Nonostante questo passato positivo, l’avvento di un Cristianesimo decisamente poco inclusivo, ha fatto sì che queste tradizioni venissero demonizzate e vietate. Inoltre, la pubblicazione de “L’uomo delinquente” di Cesare Lombroso non aiutò, giacché in questo manuale venne spiegata la correlazione tra essere criminali ed essere tatuati: i delinquenti presenterebbero caratteristiche antropologicamente simili, che avvicinerebbero loro al mondo animale e a quello primitivo. Tatuandosi, quindi, si attuerebbe una regressione volontaria ad uno stato primordiale e selvaggio. La categorizzazione e la teoria di Lombroso furono particolarmente ben accette da una comunità che era amante della Parola di Dio tanto quanto della censura, per questo motivo, fino agli anni Settanta del Novecento, i tatuatori lavoravano clandestinamente ed in condizioni igieniche favorevoli a batteri e germi – basti pensare che l’inchiostro nero, cosiddetto nerofumo, altro non era che saliva mischiata al nero lasciato dalla fiamma di una candela su una superficie metallica. Da questo periodo in poi, la cultura del tatuaggio riprese piede sempre di più, grazie specialmente ai grandi movimenti giovanili che si distaccavano dall’indottrinamento del dogma cattolico, ribellandosi ad esso.

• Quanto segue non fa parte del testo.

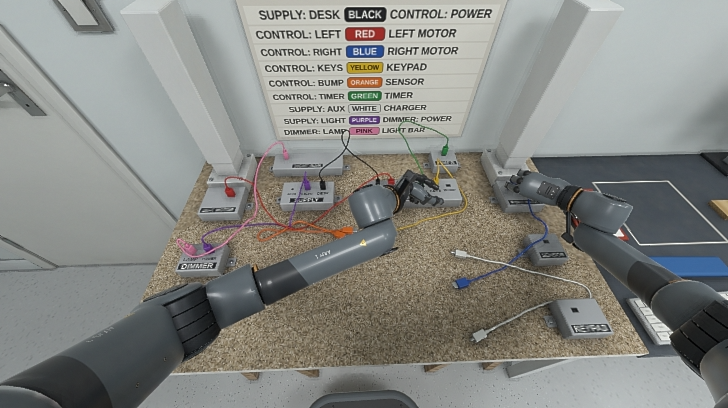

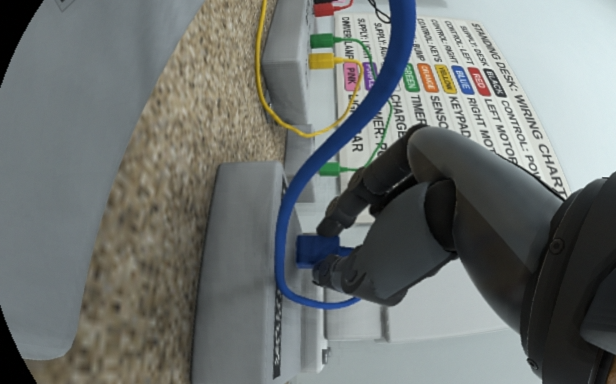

Le persone iniziano finalmente a riprendere nuovamente possesso del proprio corpo, facendo di esso una tela pronta per essere dipinta. Anche il concetto stesso di tatuarsi viene ribaltato: nelle tribù simboleggiava la appartenenza ad un gruppo, una famiglia, un clan; nella controcultura degli anni Settanta ed Ottanta (ma anche inizio Novanta) tatuarsi significava liberarsi da etichette sociale, un segno di non-appartenenza.


Oggi il tatuaggio è espressione di arte pura, comunicazione di sentimenti: significa non voler dimenticare mai. In questa epoca in cui il corpo possiede di nuovo valore, il tatuaggio è la celebrazione autentica del proprio modo di essere e del proprio gusto. Segue delle mode e degli stili, come se fosse una vera propria industria tessile, esistono accademie e scuole apposite per giovani talenti che vogliono rendere la loro arte quanto più viva possibile.